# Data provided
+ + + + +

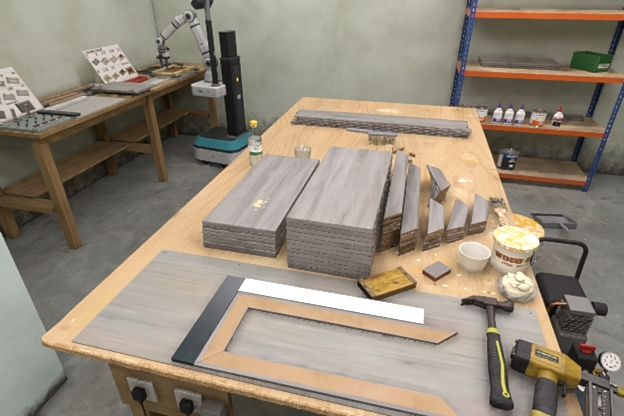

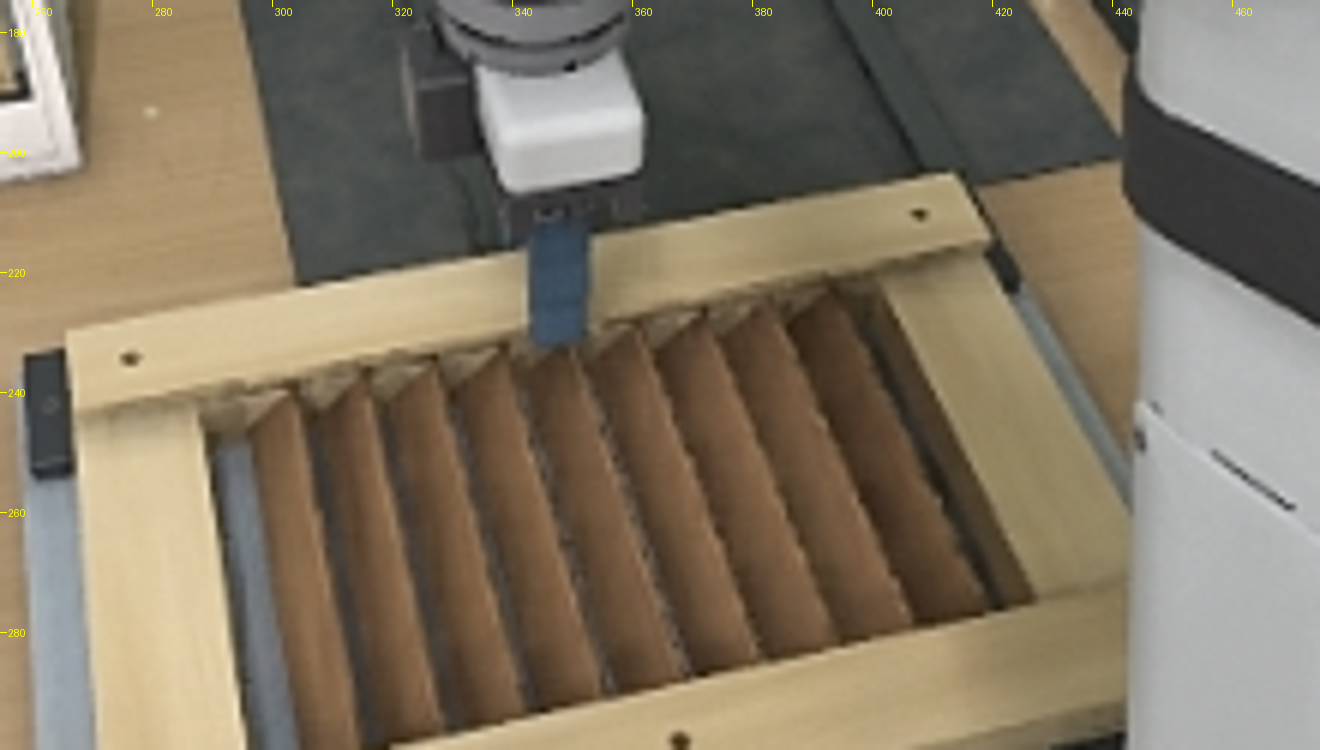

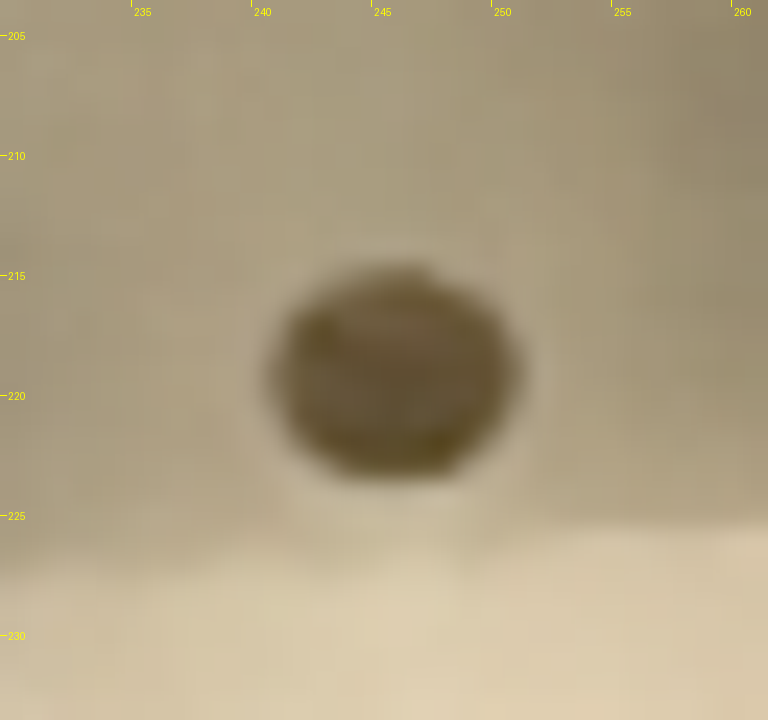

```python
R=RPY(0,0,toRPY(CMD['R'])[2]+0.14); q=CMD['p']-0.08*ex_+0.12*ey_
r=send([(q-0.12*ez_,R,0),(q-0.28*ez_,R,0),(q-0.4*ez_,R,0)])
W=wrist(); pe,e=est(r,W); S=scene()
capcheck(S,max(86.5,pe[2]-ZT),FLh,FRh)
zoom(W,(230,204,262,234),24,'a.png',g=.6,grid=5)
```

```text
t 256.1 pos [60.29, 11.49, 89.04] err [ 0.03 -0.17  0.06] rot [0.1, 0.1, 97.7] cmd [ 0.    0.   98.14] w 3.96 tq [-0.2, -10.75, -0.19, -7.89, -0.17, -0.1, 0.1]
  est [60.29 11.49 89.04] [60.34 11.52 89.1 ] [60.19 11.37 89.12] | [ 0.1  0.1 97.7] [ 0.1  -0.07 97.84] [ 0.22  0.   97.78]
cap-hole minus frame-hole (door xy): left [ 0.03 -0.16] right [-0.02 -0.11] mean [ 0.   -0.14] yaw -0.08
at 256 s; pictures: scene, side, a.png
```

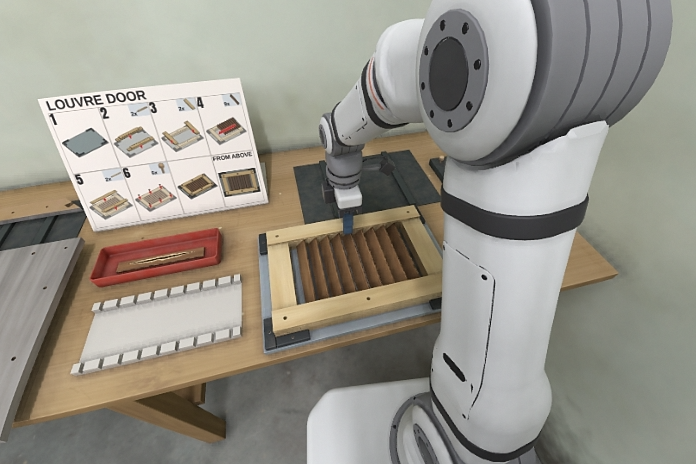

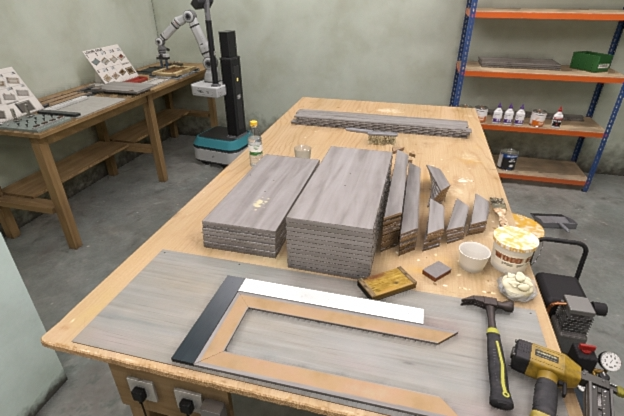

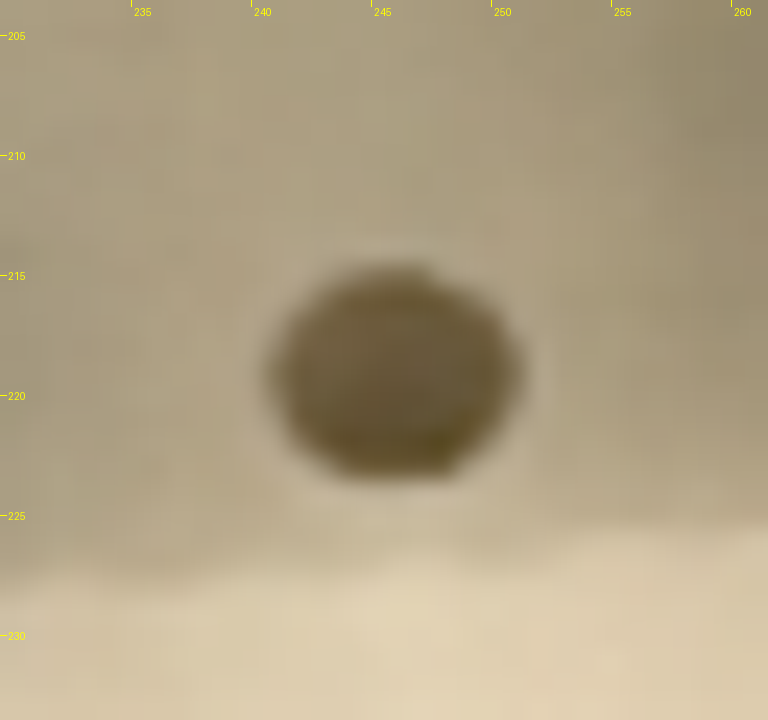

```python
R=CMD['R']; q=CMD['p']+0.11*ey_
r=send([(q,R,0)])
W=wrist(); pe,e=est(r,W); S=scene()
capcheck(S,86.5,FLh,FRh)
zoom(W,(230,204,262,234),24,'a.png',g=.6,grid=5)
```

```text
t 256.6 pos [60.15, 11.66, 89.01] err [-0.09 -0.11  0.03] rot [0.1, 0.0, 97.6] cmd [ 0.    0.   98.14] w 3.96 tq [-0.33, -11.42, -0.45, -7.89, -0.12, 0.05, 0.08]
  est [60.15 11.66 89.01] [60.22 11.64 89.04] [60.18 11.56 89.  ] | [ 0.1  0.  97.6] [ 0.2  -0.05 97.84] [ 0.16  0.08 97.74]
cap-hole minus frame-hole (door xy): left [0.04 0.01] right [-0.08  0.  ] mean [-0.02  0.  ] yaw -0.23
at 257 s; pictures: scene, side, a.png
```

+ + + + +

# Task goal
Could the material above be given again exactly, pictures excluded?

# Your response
```python
R=RPY(0,0,toRPY(CMD['R'])[2]+0.14); q=CMD['p']-0.08*ex_+0.12*ey_
r=send([(q-0.12*ez_,R,0),(q-0.28*ez_,R,0),(q-0.4*ez_,R,0)])
W=wrist(); pe,e=est(r,W); S=scene()
capcheck(S,max(86.5,pe[2]-ZT),FLh,FRh)
zoom(W,(230,204,262,234),24,'a.png',g=.6,grid=5)
```

```text
t 256.1 pos [60.29, 11.49, 89.04] err [ 0.03 -0.17  0.06] rot [0.1, 0.1, 97.7] cmd [ 0.    0.   98.14] w 3.96 tq [-0.2, -10.75, -0.19, -7.89, -0.17, -0.1, 0.1]
  est [60.29 11.49 89.04] [60.34 11.52 89.1 ] [60.19 11.37 89.12] | [ 0.1  0.1 97.7] [ 0.1  -0.07 97.84] [ 0.22  0.   97.78]
cap-hole minus frame-hole (door xy): left [ 0.03 -0.16] right [-0.02 -0.11] mean [ 0.   -0.14] yaw -0.08
at 256 s; pictures: scene, side, a.png
```




```python
R=CMD['R']; q=CMD['p']+0.11*ey_
r=send([(q,R,0)])
W=wrist(); pe,e=est(r,W); S=scene()
capcheck(S,86.5,FLh,FRh)
zoom(W,(230,204,262,234),24,'a.png',g=.6,grid=5)
```

```text
t 256.6 pos [60.15, 11.66, 89.01] err [-0.09 -0.11  0.03] rot [0.1, 0.0, 97.6] cmd [ 0.    0.   98.14] w 3.96 tq [-0.33, -11.42, -0.45, -7.89, -0.12, 0.05, 0.08]
  est [60.15 11.66 89.01] [60.22 11.64 89.04] [60.18 11.56 89.  ] | [ 0.1  0.  97.6] [ 0.2  -0.05 97.84] [ 0.16  0.08 97.74]
cap-hole minus frame-hole (door xy): left [0.04 0.01] right [-0.08  0.  ] mean [-0.02  0.  ] yaw -0.23
at 257 s; pictures: scene, side, a.png
```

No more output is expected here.